In 2019 Indiana was awarded a Centers for Medicare and Medicaid (CMS) grant to address opioid use disorder in pregnant patients. The Indiana Pregnancy Promise Program is a free, voluntary program for pregnant Medicaid members who use opioids or have used opioids in the past. The program ensures individuals’ privacy and confidentiality. The Pregnancy Promise Program connects individuals to prenatal and postpartum care, other physical and mental health care, and treatment for opioid use disorder. The Pregnancy Promise Program provides support during the prenatal period and for 12 months after the end of pregnancy. Through these supports and relationships, the Pregnancy Promise Program provides hope to parents and babies and sets a strong foundation for their future. The project director the program serves on IPQIC and MMRC. The MCH Director serves on the board for the promise program.

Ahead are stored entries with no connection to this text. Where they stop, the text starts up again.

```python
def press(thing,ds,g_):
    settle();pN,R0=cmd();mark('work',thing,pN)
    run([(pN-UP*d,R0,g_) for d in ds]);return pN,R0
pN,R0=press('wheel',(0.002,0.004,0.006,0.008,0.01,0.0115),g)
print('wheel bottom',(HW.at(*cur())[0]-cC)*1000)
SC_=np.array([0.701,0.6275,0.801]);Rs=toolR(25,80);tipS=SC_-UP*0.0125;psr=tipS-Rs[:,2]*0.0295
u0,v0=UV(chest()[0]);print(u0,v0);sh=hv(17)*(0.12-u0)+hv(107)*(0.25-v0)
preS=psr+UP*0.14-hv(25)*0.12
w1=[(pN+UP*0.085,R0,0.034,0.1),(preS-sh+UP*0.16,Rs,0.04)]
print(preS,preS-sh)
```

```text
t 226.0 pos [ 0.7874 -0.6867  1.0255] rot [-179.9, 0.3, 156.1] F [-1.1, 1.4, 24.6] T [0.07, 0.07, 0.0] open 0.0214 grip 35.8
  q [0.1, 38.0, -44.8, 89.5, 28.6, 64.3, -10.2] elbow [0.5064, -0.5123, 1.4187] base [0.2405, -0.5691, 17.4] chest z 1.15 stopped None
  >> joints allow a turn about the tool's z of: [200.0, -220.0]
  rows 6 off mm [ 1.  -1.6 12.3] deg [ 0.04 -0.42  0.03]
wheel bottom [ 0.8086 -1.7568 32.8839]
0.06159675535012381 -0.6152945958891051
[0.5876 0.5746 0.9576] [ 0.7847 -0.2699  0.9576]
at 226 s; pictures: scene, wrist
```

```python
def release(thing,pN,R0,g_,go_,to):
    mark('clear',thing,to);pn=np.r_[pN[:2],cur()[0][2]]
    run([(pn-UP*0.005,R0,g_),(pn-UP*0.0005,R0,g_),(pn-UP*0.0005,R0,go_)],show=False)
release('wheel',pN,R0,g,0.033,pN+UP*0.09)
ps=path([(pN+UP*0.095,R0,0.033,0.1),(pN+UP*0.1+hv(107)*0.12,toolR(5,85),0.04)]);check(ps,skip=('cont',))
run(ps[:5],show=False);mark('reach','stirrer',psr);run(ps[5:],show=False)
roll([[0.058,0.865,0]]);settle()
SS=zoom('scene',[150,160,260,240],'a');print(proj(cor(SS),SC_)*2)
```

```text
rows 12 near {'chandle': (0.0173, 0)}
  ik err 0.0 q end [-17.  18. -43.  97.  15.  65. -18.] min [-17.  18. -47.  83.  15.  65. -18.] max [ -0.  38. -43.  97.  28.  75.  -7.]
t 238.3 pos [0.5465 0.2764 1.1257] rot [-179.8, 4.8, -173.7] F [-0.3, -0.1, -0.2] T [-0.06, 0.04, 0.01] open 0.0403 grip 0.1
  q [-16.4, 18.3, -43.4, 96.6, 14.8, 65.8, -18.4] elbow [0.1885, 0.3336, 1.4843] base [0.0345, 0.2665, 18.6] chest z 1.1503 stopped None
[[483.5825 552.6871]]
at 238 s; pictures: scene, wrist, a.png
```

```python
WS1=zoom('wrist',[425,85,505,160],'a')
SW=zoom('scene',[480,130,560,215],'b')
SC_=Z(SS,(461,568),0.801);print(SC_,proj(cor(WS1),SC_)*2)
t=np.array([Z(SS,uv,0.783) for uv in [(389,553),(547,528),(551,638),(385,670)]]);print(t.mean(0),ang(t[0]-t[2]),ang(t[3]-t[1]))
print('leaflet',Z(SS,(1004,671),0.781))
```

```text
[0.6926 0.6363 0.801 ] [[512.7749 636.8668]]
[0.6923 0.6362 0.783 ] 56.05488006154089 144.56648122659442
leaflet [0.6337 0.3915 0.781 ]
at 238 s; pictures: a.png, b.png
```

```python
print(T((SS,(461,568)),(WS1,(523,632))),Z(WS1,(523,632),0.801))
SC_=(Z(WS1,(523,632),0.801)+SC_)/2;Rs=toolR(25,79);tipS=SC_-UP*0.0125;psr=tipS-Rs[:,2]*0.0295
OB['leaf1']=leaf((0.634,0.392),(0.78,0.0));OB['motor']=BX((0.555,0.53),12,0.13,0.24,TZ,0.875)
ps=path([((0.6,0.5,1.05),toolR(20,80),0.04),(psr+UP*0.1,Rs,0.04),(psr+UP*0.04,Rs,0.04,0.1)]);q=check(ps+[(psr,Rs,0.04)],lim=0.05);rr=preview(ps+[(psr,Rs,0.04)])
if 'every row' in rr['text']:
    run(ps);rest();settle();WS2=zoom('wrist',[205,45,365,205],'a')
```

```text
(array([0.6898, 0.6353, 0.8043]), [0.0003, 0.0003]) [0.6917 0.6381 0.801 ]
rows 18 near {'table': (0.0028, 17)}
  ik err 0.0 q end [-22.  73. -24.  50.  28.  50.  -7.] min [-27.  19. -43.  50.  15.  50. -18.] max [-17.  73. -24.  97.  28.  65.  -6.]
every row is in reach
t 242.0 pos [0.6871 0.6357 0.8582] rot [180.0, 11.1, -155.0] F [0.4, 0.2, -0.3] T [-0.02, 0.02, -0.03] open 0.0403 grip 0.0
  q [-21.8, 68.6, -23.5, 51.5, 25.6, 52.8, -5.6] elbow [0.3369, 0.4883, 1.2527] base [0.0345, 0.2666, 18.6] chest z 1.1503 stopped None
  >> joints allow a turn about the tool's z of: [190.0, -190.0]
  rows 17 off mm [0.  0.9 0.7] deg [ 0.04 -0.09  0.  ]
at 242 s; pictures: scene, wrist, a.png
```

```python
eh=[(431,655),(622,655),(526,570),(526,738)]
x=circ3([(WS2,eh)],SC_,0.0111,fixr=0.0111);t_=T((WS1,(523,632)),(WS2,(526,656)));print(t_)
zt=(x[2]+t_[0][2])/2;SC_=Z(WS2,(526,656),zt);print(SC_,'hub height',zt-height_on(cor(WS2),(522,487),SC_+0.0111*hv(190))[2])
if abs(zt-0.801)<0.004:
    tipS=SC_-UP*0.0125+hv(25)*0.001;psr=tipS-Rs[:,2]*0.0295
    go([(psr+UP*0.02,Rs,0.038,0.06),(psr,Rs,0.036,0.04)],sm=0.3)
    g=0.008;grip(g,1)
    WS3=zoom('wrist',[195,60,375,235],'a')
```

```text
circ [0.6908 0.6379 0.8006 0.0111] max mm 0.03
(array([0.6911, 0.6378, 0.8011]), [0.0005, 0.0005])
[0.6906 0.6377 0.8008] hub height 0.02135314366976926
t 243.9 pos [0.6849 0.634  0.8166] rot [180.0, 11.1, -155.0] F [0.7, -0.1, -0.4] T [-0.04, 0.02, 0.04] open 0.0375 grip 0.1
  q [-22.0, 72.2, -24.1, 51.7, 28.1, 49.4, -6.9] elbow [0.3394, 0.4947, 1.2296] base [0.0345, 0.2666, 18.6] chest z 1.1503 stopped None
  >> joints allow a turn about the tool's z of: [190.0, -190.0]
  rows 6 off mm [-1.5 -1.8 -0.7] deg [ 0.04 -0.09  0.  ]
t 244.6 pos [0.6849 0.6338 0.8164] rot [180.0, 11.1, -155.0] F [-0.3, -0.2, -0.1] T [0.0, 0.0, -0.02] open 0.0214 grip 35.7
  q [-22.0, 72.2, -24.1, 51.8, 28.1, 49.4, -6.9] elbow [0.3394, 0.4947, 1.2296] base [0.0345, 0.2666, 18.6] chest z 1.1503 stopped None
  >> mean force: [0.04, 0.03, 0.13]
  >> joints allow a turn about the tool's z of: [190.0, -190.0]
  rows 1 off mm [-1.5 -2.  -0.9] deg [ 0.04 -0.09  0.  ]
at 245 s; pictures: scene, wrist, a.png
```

The MCH Director is also working with NACCHO and CityMatCH on the Alignment for Action Learning Collaborative with Bartholomew County. This partnership seeks to examine how state and local health departments can more collaboratively learn and work together to align strategies for population health improvement. Specifically, the state is learning from Bartholomew County how they implemented a FIMR program that essentially eliminated safe sleep related deaths in their community. The Title V program will take those learnings and spread and sustain to other counties with similar projects. Additionally, Bartholomew County is working to build prevention and intervention strategies related to substance use disorder in pregnant people. These learnings are especially important as Bartholomew County is considered ex-urban and rural. Its population is similar to many other counties within the state where these strategies may be replicated. The Title V program is grateful for the opportunity to forge new and strengthen existing partnerships as a result of this opportunity.